Für mehr und detailliertere Information: https://de.statista.com/statistik/daten/studie/1103240/umfrage/entwicklung-der-weltweiten-todesfaelle-aufgrund-des-coronavirus/
COVID-19 ist eine ansteckende, vom SARS-CoV-2 (Schweres Akutes Atemwegssyndrom Coronavirus) verursachte Erkrankung, deren hauptsächliche Symptome Fieber, Husten Kopfschmerzen, Atembeschwerden und – typischerweise – Geruchs-und Geschmacksverlust sind. Die Symptome zeigen sich ein bis vierzehn Tage nach der Ansteckung und können bei ca. einem Drittel der Infizierten kaum oder auch gar nicht zum Ausbruch kommen. 81% der Infizierten entwickeln leichte bis mittelschwere Symptome, bis zu 14% schwere Symptome und rund 5% der Betroffenen leiden an kritischen Symptomen wie Atemversagen oder Multiorganversagen. Ältere Menschen haben ein größeres Risiko, schwere Symptome zu entwickeln und an der Infektion zu versterben als junge Patienten. Nach der Entlassung aus dem Krankenhaus leiden viele Patienten auch nach zwei und mehr Monaten noch unter Krankheitsfolgen bis hin zu – bleibenden – Organschäden. Einer Studie der Universitätsklinik Köln und des King´s College London zufolge gilt Vergleichbares auch für ambulante Patienten, die noch sechs Monate nach der Infektion an LONG COVID leiden. Hauptsächlich werden schwerwiegende Lungenschäden (bei hospitalisierten Patienten), Entzündungsreaktionen, Organschäden und neurologische Störungen berichtet. Vor allem die POST-COVID FATIGUE (Fatigue = chronische Erschöpfung, Müdigkeit) tritt häufig auch bei milden Verläufen auf und kann sich über Monate hinziehen. Genaue Zahlen zu LONG COVID existieren allerdings nicht.

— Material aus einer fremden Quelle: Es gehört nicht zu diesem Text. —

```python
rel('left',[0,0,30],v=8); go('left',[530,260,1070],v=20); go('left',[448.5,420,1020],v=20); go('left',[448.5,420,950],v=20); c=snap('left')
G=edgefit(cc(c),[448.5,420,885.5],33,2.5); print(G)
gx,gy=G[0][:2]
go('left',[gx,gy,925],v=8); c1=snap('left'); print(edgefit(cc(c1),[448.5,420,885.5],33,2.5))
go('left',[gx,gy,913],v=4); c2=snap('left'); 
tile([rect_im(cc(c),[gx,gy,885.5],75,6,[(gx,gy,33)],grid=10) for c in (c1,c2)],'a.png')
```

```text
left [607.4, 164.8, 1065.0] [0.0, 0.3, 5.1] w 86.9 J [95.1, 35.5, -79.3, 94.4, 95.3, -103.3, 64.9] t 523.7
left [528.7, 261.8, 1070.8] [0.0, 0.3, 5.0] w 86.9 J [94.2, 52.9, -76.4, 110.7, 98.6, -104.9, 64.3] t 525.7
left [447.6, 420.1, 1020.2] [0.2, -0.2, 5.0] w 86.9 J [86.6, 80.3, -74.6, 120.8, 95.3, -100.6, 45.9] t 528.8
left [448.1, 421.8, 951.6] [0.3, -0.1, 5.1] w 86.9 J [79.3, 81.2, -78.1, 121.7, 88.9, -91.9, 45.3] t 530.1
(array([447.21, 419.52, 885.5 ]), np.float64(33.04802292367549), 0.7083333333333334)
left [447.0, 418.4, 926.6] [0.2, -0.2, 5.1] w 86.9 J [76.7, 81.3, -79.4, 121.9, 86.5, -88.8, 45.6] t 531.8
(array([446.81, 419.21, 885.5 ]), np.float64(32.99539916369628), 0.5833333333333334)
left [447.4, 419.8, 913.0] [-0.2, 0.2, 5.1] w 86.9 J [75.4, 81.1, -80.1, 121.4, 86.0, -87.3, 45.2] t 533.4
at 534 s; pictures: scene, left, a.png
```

Für mehr und detailliertere Information: https://de.wikipedia.org/wiki/COVID-19
Hilft Qigong bei COVID-19?
Ja – wie eine Studie aus China belegt. Yunliang Tang und Kollegen untersuchten die Wirkung von LIUZIJUE – im Westen als „die 6 heilenden Laute“ bekannt – bei aus dem Krankenhaus entlassenen COVID-19 Patienten und kamen zu ermutigenden Ergebnissen. Die Originalpublikation der hier zitierten, 2021 veröffentlichten Untersuchung ist über Pubmed (nih.gov) für alle Leser die sich detailliert informieren wollen, kostenfrei downloadbar.
Zur Studie
„Liuzijue“ – die sechs heilenden Laute – scheint die in der historischen Literatur zu Qigong meistzitierte Übungsform zu sein. Der Schwerpunkt liegt auf dem Tönen von sechs Lauten (xu, he, hu, si, chui, xi) während der Ausatmung in Verbindung mit korrespondierenden meditativen Bewegungen. Tang et al fanden Studien, die eine Verbesserung der Atemfunktion und eine gestiegene Lebensqualität (engl: Quality of life, QoL) bei COPD Patienten (COPD = Chronic Obstructive Pulmonary Disease – siehe auch Periodikum 2/2011) nachwiesen. Bei COPD handelt es sich um eine chronische, obstruktive (= den Atemfluss behindernde) – im Volksmund auch „Raucherlunge“ genannte – fortschreitende Lungenerkrankung. Das legte nahe, dass die Liuzijue auch COVID-19 Patienten helfen konnten.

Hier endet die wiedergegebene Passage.